Written by Brad Vogel
Is the construction or renovation of a school a reason to demolish blighted, historic homes in the surrounding neighborhood? Or is the sudden influx of investment and life just the thing to tip a nearby vacant property into "worth renovating" territory?
Here in New Orleans, city officials are in the midst of a full-scale blight fight, an effort to eliminate 10,000 blighted properties in three years. The city's emphasis on "place-based development" has emerged as one of the chief strategies for directing the blight fight. Place-based strategy, as it is envisioned in New Orleans, involves focusing blight-fighting efforts in areas within a five-block radius of schools, playgrounds, parks, and major transportation corridors. To an extent, it makes sense - beautify areas close to major new investments, and the "reverse broken window" theory might take hold. The targeted area might draw more investment and become safer.
Unfortunately, the more manifestations of the policy that we see on the ground, the more we question its implementation. In fact, in many instances, the manifestations of the place-based development strategy often seem entirely contrary to wise urban strategy in a city rich with historic neighborhoods. Potentially viable historic properties continue to be brought before demolition approval committees. It seems that often the only reason some properties appear on the demolition lists is their proximity to a school, park or major transportation corridor.

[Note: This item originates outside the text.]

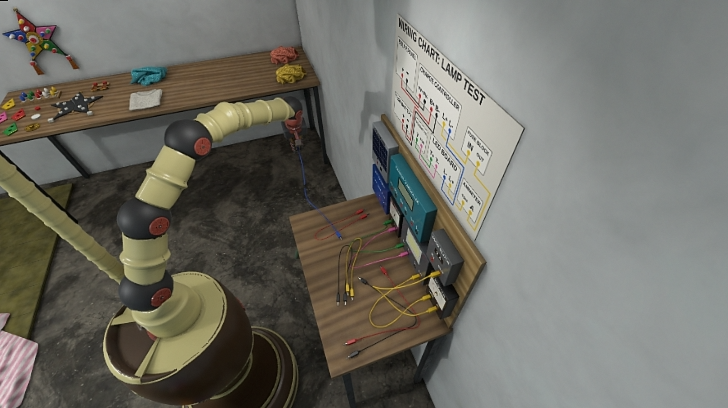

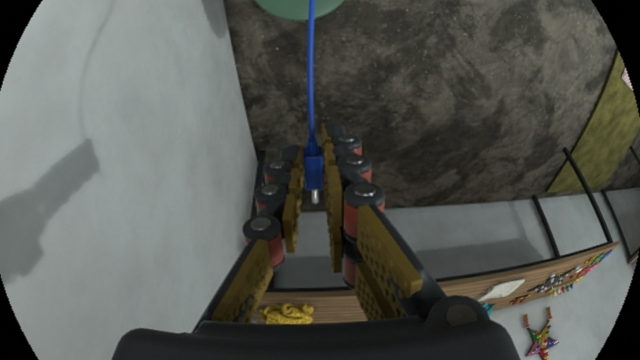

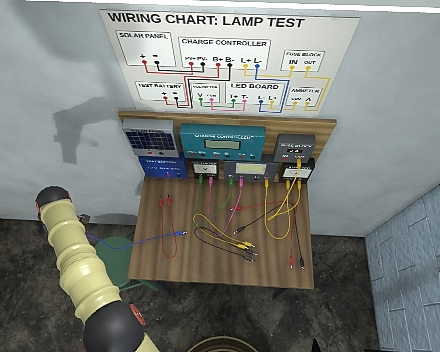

While we understand that not every historic building will be saved, this current use of demolition seems to be counterproductive - the redevelopment of major public amenities and infrastructure, such as parks and schools, are often the one thing that can tip the viability of a recovering neighborhood. Translated to a single vacant house: proximity to a new school stands to make a blighted but historic home a more likely candidate for renovation because the property is suddenly more valuable and livable. Demolishing houses and leaving overgrown vacant lots is of no more value to the public safety and the neighborhood loses part of its distinct historic fabric. That's especially true given that it's more difficult to sell and attract infill construction to narrow, vacant lots in New Orleans than it is to sell even blighted houses on those same lots.

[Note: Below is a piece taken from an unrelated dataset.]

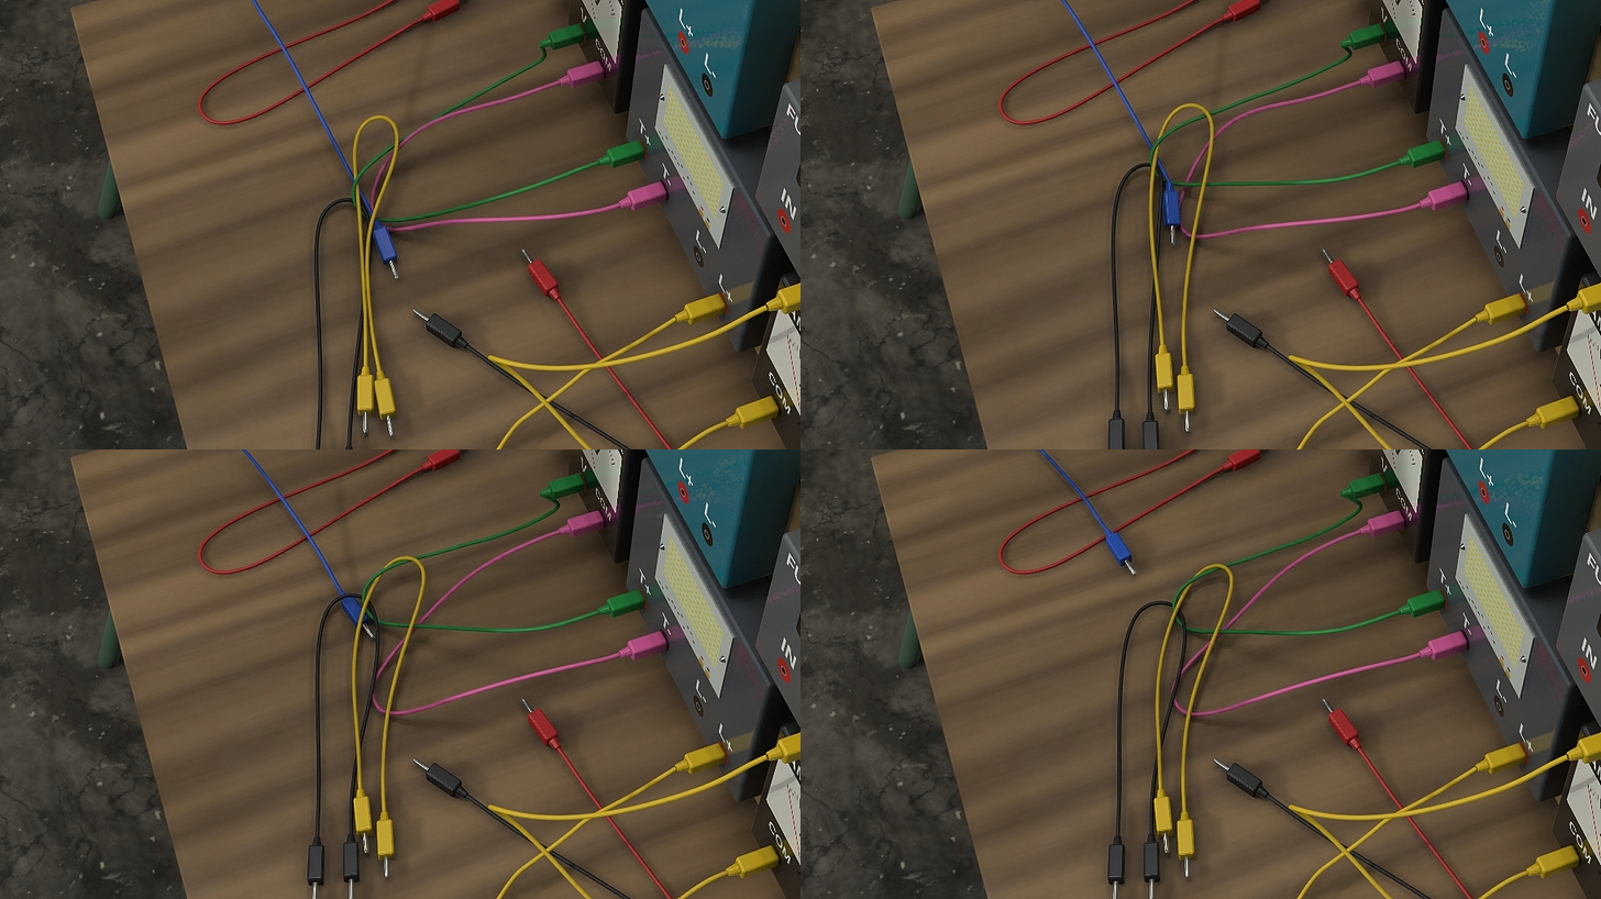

Preservationists continue to question the wisdom of hundreds of demolitions set to be funded by HUD and FEMA. Given the amount of ongoing revitalization and change underway in so many New Orleans neighborhoods, it's important to look a few years ahead when assessing the “strategic” propriety of demolition for a given property. For example, is the Craftsman house on Lafitte Street structurally sound and architecturally significant? Then remember that even though blighted and located along a strip of vacant land, it will be sited alongside a major public investment in the form of the Lafitte Greenway in a few years' time. The same goes for properties in New Orleans' Seventh Ward neighborhood, where many historic properties in the New Marigny National Register Historic District are located only a few blocks from a funded streetcar line on St. Claude Avenue that will emerge within a few years. Houses located around schools are in the same boat; if they were properly boarded and secured to avoid public safety issues, they now have a much better chance of being revitalized in a manner that reinforces the neighborhood and maximizes the public investment in those areas.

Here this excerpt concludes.